Le nouveau paradigme, c’est bien sûr le sens de Global Gateway, c’est de miser sur des infrastructures durables, des infrastructures qui renforcent la résilience. Ce nouveau paradigme, c’est faire confiance au secteur privé, développer de nouveaux instruments financiers. Ça a été le sens de ce sommet, il y a quelques mois à Bruxelles, entre l’Union africaine et l’Union européenne. Nous avons pu dessiner les contours d’une approche différente, ambitieuse, nouvelle, réaliste également, et il ne nous appartiendra pas seulement de nous accorder sur une déclaration commune et généreuse, mais aussi de la mettre en œuvre et de développer cette culture de l’évaluation régulière pour s’assurer que les mots sont suivis d’effets tangibles ressentis par nos citoyens et par nos populations partout dans le monde. Ce nouveau paradigme c’est aussi le sens de l’engagement de l’Union européen pour continuer à travailler sur la restructuration des dettes qui accablent les pays africains, qui limitent et rétrécissent les marges de manœuvre. C’est aussi le sens de notre ambition d’être engagés avec le Fonds monétaire international pour faire en sorte que l’on puisse davantage réallouer les droits de tirage spéciaux; et au-delà des progrès qui ont été réalisés, il y a certainement encore, de mon point de vue, sur ce sujet, des pas additionnels qui vont être nécessaires.

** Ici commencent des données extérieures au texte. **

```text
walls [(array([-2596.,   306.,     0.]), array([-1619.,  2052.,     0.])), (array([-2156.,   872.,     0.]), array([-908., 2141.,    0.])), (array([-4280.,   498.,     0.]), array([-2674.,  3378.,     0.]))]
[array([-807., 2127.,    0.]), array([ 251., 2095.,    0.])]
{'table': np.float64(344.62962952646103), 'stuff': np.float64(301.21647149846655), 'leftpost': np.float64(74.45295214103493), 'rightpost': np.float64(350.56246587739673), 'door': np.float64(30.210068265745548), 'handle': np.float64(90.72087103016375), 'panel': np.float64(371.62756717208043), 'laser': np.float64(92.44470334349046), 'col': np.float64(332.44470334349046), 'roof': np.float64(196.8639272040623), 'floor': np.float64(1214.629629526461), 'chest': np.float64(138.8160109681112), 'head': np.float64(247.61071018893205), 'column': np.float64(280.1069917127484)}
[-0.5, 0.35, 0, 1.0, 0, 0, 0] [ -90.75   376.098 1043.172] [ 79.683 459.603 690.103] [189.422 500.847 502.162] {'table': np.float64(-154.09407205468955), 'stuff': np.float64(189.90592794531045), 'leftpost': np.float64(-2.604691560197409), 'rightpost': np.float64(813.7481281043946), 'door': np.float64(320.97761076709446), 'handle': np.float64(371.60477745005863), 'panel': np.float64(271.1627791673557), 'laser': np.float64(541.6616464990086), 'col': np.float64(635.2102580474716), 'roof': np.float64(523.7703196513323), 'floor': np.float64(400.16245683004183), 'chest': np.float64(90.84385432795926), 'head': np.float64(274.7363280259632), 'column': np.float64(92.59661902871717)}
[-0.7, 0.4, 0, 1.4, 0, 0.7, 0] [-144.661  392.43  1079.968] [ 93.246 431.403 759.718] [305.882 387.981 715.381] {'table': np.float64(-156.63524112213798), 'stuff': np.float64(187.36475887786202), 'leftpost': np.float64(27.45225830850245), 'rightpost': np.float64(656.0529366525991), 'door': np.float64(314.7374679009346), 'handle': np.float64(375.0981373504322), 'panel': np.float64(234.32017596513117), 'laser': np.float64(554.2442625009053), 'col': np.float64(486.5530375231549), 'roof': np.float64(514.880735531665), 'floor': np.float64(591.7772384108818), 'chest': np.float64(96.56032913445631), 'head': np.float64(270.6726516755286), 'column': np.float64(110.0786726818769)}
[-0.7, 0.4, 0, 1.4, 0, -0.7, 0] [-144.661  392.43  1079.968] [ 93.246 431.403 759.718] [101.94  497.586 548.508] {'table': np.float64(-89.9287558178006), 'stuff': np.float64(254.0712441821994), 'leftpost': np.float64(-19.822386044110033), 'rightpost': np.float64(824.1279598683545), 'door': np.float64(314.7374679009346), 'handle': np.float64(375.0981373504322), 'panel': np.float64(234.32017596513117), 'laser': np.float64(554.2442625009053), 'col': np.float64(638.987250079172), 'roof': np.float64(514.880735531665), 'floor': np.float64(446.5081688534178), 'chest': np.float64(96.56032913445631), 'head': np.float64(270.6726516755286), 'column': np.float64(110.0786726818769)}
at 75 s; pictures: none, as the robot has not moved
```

J’avais promis d’être bref, je vais me tenir à cette promesse et j’en viens à la conclusion avec cette pensée que je souhaite partager avec vous. C’est celle d’un homme empreint de sagesse et dont la vie a marqué l’humanité: Desmond Tutu, qui indiquait avec des mots justes que “le seul moyen d’être en sécurité, c’est d’être ensemble”. Il ajoutait que “le seul moyen, en fin de compte, d’avoir de la prospérité, c’est d’être ensemble”. Et finalement, être humain c’est appartenir à cette même famille, c’est être ensemble, c’est prendre soin les uns des autres. Prendre soin les uns des autres, c’est vraiment le vœu que je forme en ce lancement des Journées du développement. Mobilisons nos intelligences collectives pour bâtir ensemble, dans le respect ? dans le respect de nos histoires, le respect de nos traditions ? mais aussi dans une volonté commune de bâtir un monde plus juste, plus solide et plus prospère. Merci à vous.